Going for a swim at Changi ....

Love,
Jesselyn

Monday, January 16, 2006

Two Weeks Had Passed

Within seconds, today is the 16 January 2006 already.

15 days of the first days of the year had just became history.

We are all left with 350 days for this year.

Since the start of the year, it has been madness. Sometimes I do not know what I am doing. I try to make the best out of everything. But best doesn't seem enough. Or maybe, I should be doing more still ? Satisfaction level isn't there at the moment.

Seen my dear friend's blog. Makes me wonder if I'm making the right choice in sending my children to school.

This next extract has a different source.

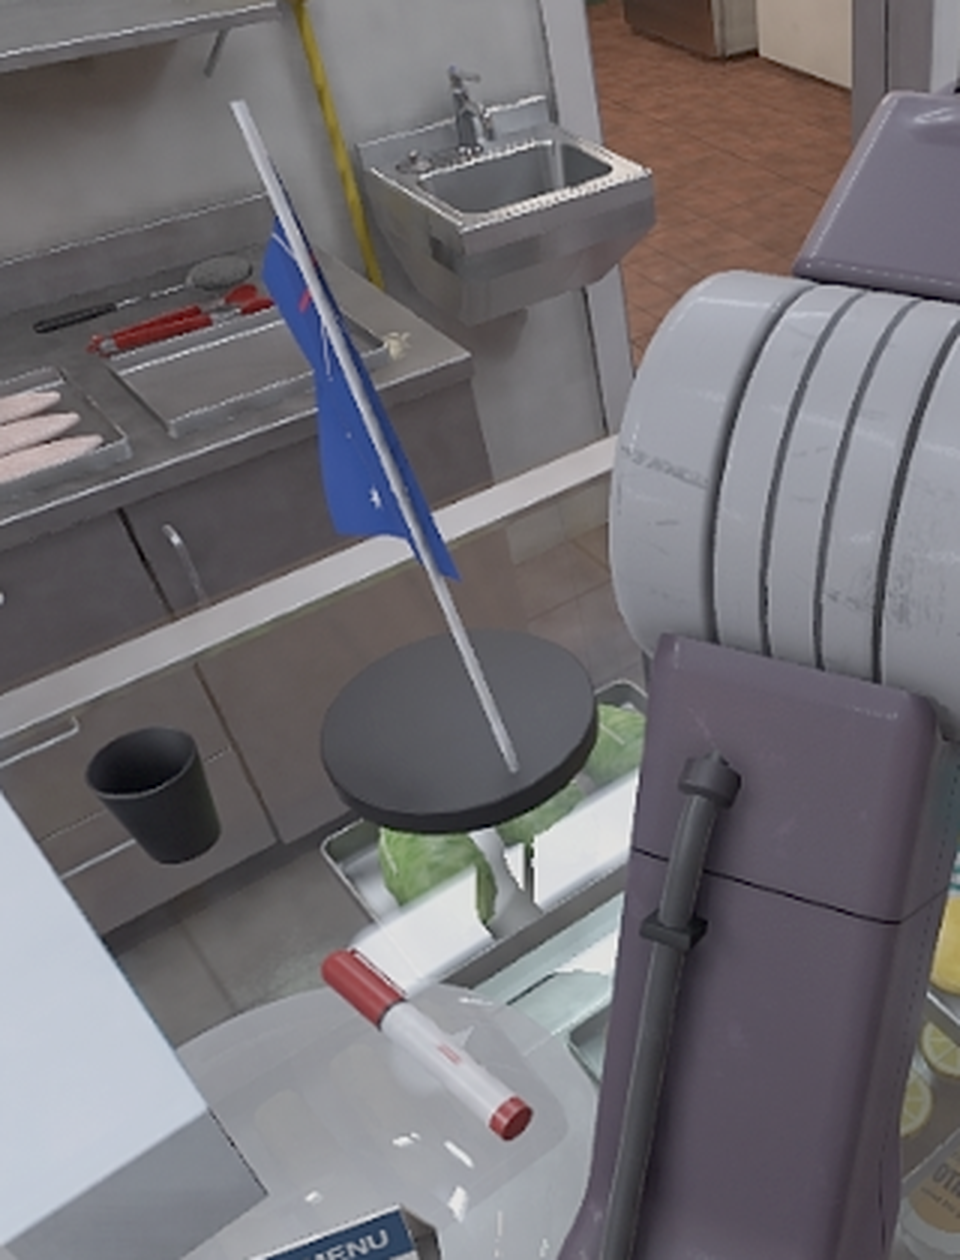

She sees me well, I see her well too. We may be seeing each other's pasture as the greener one. I like what she is doing with her children. If we do stay much nearer, maybe we can home school together. I believe we can make a great team. We share rather common teaching methods, values and enthusiam.

What I've done with my students, I try to do with Zoe, but the essence isn't quite the same. Lack of the group dynamics sometimes.

I hope to do more for Zoe still. Sigh ... still thinking if I should delay her entry to Primary School. I am rather apprehensive. And fearful. Fearing the unknown. Our educational system here waits for no one. I can't imagine when her time comes, what will it be like. It is still a very merit based kinda education. Who really cares if you have high EQ or you appreciate life in greater dimensions?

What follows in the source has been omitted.